Doch immerhin wird es für den obersten Verfassungsschützer des Landes ziemlich eng. Denn zusätzlich zu der ohnehin schon erheblichen Kritik ist Meyer-Plath neuerdings mit dem Vorwurf der Falschaussage vor einem parlamentarischen Untersuchungsausschuss konfrontiert. Zur staatlichen Unterstützung Piattos gehörte es auch, dem inhaftierten V-Mann trotz verschärfter Postkontrollen Material zur Produktion des Neonazi-Fanzines »United Skins« zukommen zu lassen. Meyer-Plath verneinte vergangenes Jahr im NSU-Ausschuss des Landtags von Brandenburg, daran beteiligt gewesen zu sein. Der damalige Sicherheitschef der JVA sagte jedoch aus, mehrfach persönlich von ihm Post für Piatto entgegengenommen und mit ihm auch Absprachen über den klandestinen Zustelldienst getroffen zu haben. Mittlerweile ermittelt die Staatsanwaltschaft Potsdam, der sächsische Koalitionspartner SPD fordert eine vorläufige Suspendierung Meyer-Plaths.

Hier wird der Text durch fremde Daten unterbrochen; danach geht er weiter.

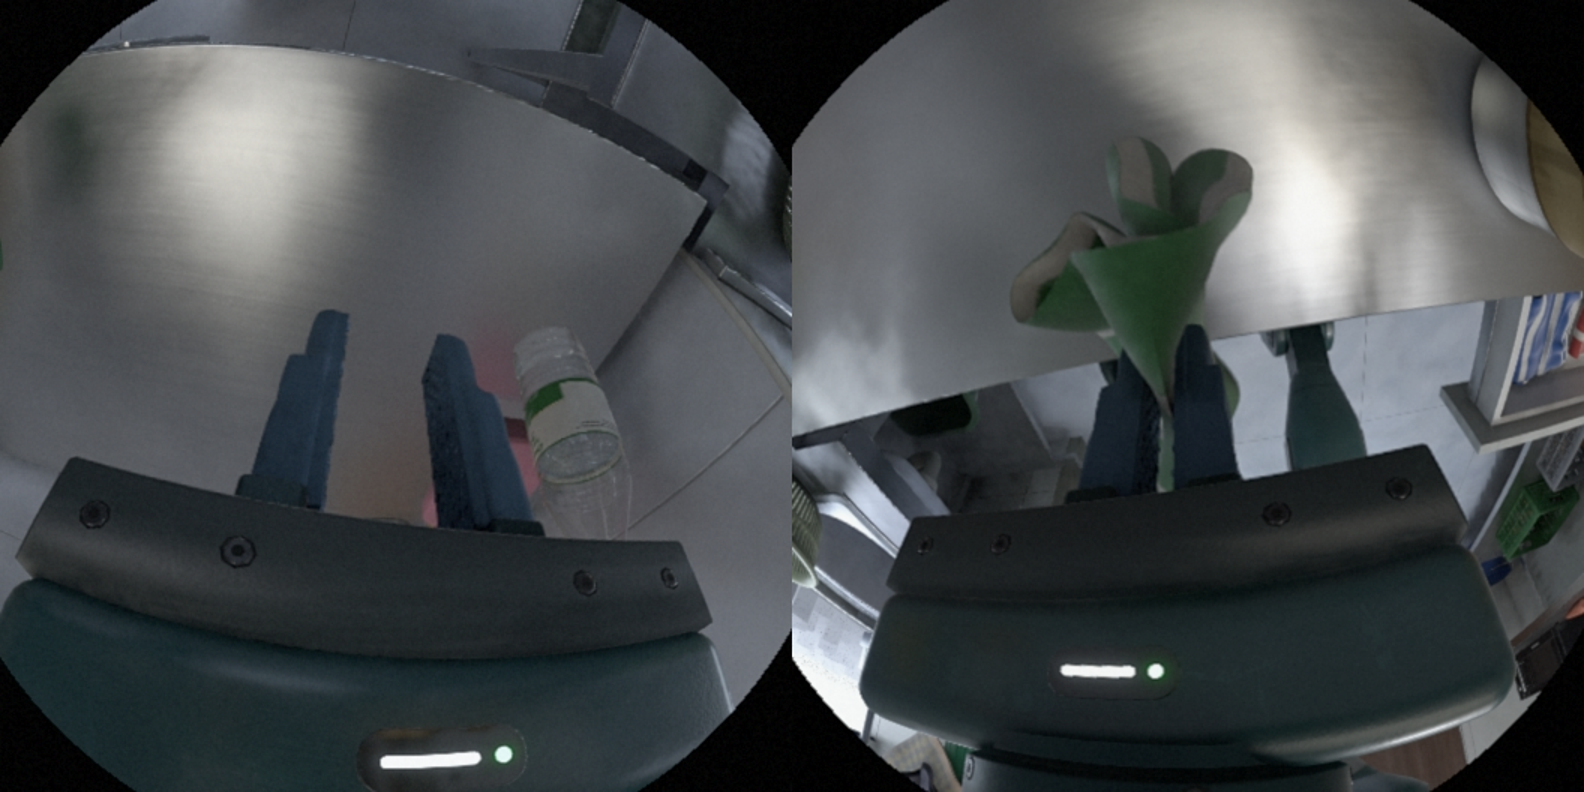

Sollte dieser seinen Posten räumen müssen, dann weder wegen seines Engagements in einem rechten Männerbund noch – je nach Lesart – wegen seines Versagens oder seiner Strafvereitelung beim NSU-Komplex, sondern nur wegen seiner Falschaussage. Das sagt wiederum viel über die sächsischen Verhältnisse aus. Sogenannte Sicherheitsbehörden sind eben auch nur ein Abbild der Gesellschaft. Wegen der überdurchschnittlich hohen Dichte an autoritären Charakteren, die dort tätig sind, sind sie wohl noch ein Stück reaktionärer als das »Volk«, aber letztlich auch nur ein ausführender Arm seines Willens.